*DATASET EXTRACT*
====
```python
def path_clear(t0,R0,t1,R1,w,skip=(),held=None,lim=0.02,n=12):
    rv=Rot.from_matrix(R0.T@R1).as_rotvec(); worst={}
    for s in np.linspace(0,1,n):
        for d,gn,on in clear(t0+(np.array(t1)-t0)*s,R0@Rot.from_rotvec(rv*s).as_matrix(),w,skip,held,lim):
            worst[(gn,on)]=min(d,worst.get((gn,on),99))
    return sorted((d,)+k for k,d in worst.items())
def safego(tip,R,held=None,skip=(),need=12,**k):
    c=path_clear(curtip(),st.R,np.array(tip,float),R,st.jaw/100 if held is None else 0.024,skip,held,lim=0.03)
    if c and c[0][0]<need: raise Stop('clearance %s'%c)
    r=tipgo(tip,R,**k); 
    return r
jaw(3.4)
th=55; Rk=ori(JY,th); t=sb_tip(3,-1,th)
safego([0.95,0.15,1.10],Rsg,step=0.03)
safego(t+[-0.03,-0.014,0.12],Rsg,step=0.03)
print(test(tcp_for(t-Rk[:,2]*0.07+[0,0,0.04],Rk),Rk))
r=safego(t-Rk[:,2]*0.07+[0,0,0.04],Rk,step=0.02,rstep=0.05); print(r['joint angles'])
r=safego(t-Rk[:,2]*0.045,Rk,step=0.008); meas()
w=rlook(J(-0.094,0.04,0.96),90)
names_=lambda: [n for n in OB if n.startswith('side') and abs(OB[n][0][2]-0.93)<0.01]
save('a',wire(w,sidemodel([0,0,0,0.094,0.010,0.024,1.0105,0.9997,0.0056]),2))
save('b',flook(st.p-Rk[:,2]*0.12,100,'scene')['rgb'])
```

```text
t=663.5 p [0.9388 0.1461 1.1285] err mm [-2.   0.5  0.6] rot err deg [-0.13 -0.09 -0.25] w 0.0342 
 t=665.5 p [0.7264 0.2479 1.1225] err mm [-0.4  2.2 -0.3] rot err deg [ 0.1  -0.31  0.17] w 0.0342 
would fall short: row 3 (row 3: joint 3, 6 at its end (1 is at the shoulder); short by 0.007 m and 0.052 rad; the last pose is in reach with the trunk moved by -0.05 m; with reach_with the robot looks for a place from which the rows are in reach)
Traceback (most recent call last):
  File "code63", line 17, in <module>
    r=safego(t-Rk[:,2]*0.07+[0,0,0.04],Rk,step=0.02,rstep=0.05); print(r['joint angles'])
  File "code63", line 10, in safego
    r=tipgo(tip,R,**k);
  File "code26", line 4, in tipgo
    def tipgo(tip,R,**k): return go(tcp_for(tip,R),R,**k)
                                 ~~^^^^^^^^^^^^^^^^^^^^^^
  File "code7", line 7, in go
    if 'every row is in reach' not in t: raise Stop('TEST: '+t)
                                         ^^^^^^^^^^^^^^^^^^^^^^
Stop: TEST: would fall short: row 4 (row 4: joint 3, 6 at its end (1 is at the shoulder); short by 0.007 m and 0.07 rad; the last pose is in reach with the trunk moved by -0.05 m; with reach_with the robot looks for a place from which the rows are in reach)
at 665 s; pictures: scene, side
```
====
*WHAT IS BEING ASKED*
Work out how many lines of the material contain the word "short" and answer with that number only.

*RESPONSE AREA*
2